According to this film, Liz bought Bundy’s alibis of working nights studying for law school; he never mistreated her or her daughter, and his charm kept Liz holding onto the notion that he was being set up, right until the very end. Were her reasons for trusting him as shallow as him being startlingly attractive? I mean, look at the leeway that society affords a hot female teacher that statutorily rapes her male students, as opposed to the vilification visited upon average to repulsive people who do the same. By all accounts, women of Bundy’s era were taken in by his winning good looks, even though fully cognizant he was a convicted murderer, “I get really scared, but he’s really dreamy…”


Haley Joel Osment is Liz’s quietly supportive co-worker, Jerry, who tries to open her eyes to Bundy’s crimes, whilst trying to open her thighs to his advances. Feel so sorry for Haley Joel – once a promising young leading actor, sadly grown into a Not Leading Man, as his weight and appearance relegate him to B-roles such as this, where we do not even recognize him until way into the performance. His eyes seem to have stayed in their same position on his face, while his face grew up around them.

I see fat people.

Kaya Scodelario (from the MAZE RUNNER series) is simply smokin’ as Carole Ann Boone (how I love that “70’s Wench” look!). Boone in name, boon in nature, a longtime friend of Ted’s, she slides into being his lover while he’s in jail, while also being his media voice on the outside.

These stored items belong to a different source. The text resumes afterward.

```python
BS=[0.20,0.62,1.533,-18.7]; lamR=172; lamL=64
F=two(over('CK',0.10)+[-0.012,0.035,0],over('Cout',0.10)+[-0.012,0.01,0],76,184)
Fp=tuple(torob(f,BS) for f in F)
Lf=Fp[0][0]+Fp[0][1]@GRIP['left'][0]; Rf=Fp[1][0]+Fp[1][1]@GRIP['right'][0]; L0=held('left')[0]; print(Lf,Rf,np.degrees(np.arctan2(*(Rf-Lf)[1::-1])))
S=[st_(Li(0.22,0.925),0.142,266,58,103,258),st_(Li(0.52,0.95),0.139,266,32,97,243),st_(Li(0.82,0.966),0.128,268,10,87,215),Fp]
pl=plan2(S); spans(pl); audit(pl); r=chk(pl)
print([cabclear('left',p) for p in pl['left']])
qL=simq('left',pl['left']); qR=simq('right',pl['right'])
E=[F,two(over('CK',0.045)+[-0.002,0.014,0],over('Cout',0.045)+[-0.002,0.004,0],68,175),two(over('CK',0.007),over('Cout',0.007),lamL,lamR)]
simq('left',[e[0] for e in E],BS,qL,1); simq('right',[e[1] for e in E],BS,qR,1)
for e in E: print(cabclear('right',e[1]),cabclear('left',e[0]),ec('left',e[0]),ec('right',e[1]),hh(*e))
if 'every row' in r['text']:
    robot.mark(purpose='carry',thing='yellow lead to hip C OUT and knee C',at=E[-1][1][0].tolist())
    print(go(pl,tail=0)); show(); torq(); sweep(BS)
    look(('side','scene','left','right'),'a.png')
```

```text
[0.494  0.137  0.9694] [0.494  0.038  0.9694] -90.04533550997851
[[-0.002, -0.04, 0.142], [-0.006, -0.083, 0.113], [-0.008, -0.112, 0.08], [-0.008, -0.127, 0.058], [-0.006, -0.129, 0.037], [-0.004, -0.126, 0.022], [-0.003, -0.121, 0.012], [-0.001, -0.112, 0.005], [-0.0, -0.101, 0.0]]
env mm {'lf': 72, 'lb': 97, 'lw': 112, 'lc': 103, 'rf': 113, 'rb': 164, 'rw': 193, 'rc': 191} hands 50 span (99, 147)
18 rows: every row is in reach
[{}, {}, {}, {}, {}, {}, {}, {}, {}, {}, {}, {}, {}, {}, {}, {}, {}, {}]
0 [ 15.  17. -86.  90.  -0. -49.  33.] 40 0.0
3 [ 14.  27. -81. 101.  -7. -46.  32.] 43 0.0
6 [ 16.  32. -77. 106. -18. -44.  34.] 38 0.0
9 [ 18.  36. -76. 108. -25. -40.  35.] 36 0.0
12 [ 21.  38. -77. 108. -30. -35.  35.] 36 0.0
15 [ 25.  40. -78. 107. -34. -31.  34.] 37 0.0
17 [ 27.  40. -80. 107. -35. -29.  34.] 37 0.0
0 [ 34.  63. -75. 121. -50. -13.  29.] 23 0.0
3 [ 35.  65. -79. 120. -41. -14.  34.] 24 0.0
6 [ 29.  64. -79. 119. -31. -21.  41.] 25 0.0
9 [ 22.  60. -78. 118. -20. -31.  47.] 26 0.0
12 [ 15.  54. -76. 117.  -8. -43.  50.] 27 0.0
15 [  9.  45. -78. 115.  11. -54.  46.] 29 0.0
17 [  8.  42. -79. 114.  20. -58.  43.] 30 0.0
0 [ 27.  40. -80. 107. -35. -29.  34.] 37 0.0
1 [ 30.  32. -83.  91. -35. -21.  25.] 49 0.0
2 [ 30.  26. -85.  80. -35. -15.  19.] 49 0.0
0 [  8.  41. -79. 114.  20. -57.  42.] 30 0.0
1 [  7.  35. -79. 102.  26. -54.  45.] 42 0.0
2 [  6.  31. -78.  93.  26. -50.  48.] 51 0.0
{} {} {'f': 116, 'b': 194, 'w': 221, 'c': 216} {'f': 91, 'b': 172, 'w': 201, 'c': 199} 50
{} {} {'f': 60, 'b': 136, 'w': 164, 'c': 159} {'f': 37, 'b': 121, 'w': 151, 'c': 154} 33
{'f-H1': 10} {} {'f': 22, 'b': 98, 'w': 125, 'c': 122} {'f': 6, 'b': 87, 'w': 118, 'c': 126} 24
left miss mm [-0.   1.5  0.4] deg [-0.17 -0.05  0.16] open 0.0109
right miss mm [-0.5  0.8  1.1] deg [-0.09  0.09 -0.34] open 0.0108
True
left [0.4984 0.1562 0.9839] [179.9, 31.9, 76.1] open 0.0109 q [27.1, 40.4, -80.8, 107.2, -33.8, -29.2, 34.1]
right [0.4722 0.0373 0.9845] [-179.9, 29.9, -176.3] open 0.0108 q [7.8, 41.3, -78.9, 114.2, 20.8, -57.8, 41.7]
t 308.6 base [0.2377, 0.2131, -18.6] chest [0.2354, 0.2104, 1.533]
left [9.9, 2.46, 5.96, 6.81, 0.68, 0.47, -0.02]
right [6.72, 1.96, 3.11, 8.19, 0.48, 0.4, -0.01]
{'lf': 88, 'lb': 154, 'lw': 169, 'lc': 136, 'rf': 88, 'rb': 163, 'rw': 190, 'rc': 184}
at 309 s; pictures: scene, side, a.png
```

John Malkovich is trial judge Edward D. Cowart, who adds inadvertent levity to his role, making us ponder on whether he may be leaning toward Bundy’s acquittal – as Bundy was, in fact, an excellent courtroom speaker due to his law school background – until he must bow to the evidence presented against Bundy. It is he who says to Bundy, “…it is this court’s reasoned judgment you be adjudicated guilty of murder in the first degree; that the killings were indeed atrocious and cruel, in that they were extremely wicked, shockingly evil, vile, and with utter indifference to human life…” sentencing Bundy to the electric chair, adding, “…You’re a bright young man. You’d have made a good lawyer. I would have loved to have had you practice in front of me…”

Jim Parsons (THE BIG BANG THEORY) is miscast as a prosecutor. Sorry, dude, all I see is Sheldon Cooper…

And Lily Collins – I kept musing on where I’d seen that unibrow before – of course – she was Snow White in MIRROR MIRROR.

As a puzzle-piece of evidence for a broader investigation, this movie (and Kendall’s book) might shed some light on how successful Bundy was in living a double-life, but the fact that it does not outline the very real atrocities of the disturbed person makes it worthless, because it comes across as apologist and skewed. There isn’t even a title card at the end to tell of Bundy’s fate (execution by electrocution in January 1989). There should exist information about murderers like Bundy (so that society is aware of this deviancy in its midst, and how the deviancy is eradicated), but there should be NO TRIBUTES at all. And without any underlying info on why this man is important enough to make a movie about, EXTREMELY WICKED just comes across as a tribute (especially with Zac Efron’s ripped shirtless scenes). Matter of fact, even writing about this deviant is giving him publicity, so I’m gonna stop—

END

EXTREMELY WICKED, SHOCKINGLY EVIL AND VILE (May 2019) | R
Director: Joe Berlinger.
Writers: Elizabeth Kendall, Michael Werwie.
Starring: Lily Collins, Zac Efron, Angela Sarafyan, James Hetfield, Grace Victoria Cox, Dylan Baker, Kaya Scodelario, Haley Joel Osment, Terry Kinney, Brian Geraghty, Jim Parsons, John Malkovich.